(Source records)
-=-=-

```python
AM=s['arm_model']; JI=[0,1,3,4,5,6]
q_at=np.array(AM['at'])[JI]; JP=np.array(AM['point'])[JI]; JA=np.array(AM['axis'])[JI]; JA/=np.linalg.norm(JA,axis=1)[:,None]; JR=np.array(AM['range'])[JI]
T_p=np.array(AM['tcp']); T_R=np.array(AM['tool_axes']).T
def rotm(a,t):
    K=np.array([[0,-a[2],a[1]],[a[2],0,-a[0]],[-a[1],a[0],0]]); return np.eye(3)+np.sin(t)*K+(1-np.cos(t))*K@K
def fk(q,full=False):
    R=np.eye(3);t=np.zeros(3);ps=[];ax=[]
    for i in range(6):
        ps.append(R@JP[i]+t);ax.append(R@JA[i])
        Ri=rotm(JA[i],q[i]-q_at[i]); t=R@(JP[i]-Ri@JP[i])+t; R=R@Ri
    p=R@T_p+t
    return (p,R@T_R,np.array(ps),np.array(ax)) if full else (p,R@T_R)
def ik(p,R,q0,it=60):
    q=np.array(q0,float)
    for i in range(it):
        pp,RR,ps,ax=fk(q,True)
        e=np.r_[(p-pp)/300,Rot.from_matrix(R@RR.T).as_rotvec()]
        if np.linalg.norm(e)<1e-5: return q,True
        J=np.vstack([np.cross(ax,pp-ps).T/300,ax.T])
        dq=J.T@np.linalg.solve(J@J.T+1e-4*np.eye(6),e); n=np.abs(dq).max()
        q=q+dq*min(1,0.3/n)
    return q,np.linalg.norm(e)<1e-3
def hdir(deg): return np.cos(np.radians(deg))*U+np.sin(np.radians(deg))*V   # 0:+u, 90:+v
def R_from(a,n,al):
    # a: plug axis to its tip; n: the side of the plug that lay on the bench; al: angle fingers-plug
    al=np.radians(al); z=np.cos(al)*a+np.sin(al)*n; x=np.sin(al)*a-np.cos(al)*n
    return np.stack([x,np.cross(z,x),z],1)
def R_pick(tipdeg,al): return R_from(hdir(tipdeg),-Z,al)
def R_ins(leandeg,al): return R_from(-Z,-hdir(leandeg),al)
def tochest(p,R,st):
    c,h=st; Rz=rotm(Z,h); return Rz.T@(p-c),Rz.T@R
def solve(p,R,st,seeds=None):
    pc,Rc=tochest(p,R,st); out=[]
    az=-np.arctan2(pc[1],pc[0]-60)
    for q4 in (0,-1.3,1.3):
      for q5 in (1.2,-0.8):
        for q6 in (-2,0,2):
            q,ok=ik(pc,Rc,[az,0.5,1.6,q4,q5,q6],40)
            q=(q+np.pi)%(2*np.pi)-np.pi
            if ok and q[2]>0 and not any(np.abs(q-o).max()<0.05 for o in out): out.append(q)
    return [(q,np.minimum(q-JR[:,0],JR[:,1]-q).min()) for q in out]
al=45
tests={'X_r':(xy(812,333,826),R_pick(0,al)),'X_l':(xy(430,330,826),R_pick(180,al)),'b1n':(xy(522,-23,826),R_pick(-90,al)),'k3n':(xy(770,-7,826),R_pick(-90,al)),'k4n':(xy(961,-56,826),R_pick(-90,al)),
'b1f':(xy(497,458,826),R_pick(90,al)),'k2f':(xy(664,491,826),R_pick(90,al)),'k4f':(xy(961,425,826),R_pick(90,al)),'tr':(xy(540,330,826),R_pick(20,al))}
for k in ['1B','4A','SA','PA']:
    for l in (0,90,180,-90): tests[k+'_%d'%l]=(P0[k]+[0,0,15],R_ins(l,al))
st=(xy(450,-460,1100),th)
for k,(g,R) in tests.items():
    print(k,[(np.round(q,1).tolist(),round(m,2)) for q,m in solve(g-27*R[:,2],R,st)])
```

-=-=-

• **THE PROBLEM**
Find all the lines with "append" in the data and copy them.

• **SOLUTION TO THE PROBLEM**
        ps.append(R@JP[i]+t);ax.append(R@JA[i])
            if ok and q[2]>0 and not any(np.abs(q-o).max()<0.05 for o in out): out.append(q)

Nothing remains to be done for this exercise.